On songe aux premiers films de Pasolini, ou à certains films de Jia Zhangke (qu’on ne s’étonne pas de retrouver au générique), tandis que, de tentatives de drague à moto en concours de danse, et d’assemblée houleuse de locataires en rencontre avec les marginaux qui peuplent aussi le bâtiment, le film semble suivre un chemin décousu, mais en fait très solide et très expressif.
La gangrène de l’immeuble et celle qui détruit le corps du père également privé de son rôle de responsable de la communauté des habitants, ainsi que la dissolution des liens d’amitié entre trois jeunes gens sommés d’un devenir adulte selon des voies qu’ils n’ont pas choisies, sont les trois fils narratifs que tisse le scénario.
Mais au-delà de cette efficace construction, c’est surtout la finesse de l’attention aux détails, aux instants, aux petits gestes, aux atmosphères, aux lumières et aux sonorités, aux saveurs devinées, qui nourrit une émotion à la fois intense et complexe, où ne cessent de se recomposer les registres, du plus léger au plus grave.
«The Cloud in Her Room» de Zheng Lu Xinyuan
Le magnifique noir et blanc très contrasté du film semble le situer très loin du précédent film, du côté d’une recherche plastique à laquelle fera écho la construction en aplats narratifs, scènes à peine reliées entre elles même si elles concernent toutes Mizu, la jeune fille autour de laquelle The Cloud in Her Room se développe.
Et les séquences sans doute oniriques, parfois en négatif, participent du sentiment de voyager constamment entre réalité et imaginaire, présent et souvenirs, fantasmes et expériences.
Mais le film ne cesse de déjouer ces oppositions simplistes, pour s’ouvrir à une circulation où les affects comptent davantage que les repères factuels. L’invention visuelle des images (cadrages, inversion des noirs et des blancs, angles de prise de vue) de la part d’une cinéaste qui est aussi photographe –au cinéma Saint-André-des-Arts, où le film est projeté, est également présentée une petite exposition de ses photos– contribue avec vigueur à cette heureuse déstabilisation.
Dans la ville à la fois réelle et rêvée de Hangzhou, entre Mizu et sa mère qui vit avec un amant japonais, son beau soupirant qu’elle tient à distance par peur de s’attacher et l’homme plus âgé qui l’attire mais qui maintient un écart, se met en mouvement une série de tensions, d’attractions, de crises, de moments de douceur et d’attention.
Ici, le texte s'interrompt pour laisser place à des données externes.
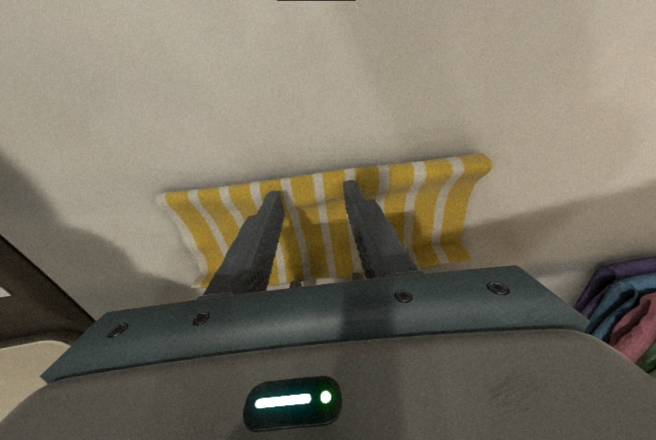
La splendeur mélancolique des images et le côté hypnotique du montage participent de la sensualité du film tout entier, dont la composante explicitement érotique, autour du corps de la jeune femme et de son désir, est un des éléments, à la fois important et jamais dominant.
D’autres protagonistes –le père de Mizu, sa demi-sœur– mais surtout cet appartement où elle a passé une époque de sa vie désormais révolue, son enfance mais aussi le temps où ses parents vivaient ensemble, composent un univers aux formes mouvantes, constamment palpitantes d’une vie qui parait toujours attendre de pouvoir enfin s’accomplir.
Les rues de la ville, les parcs, le bord d’un des lacs qui font la célébrité de celle qui fut naguère désignée comme la plus belle ville de Chine, désormais en pleine mutation urbaine, un cimetière dans la montagne, une autoroute déserte multiplient les espaces à la fois réalistes et chargés de résonances intimes, proches du fantastique.
Grâce aussi à l’étonnante présence de la jeune interprète principale, Jin Jing, mais également à la capacité de Zheng Lu Xinyuan de filmer chacune et chacun, même en mauvais état physique ou émotionnel, avec une égale affection, le film ne cesse d’imposer sa force douce, de susciter des échos dont on peut se douter qu’ils renvoient à l’expérience de la cinéaste, mais qui peuvent résonner pour tous.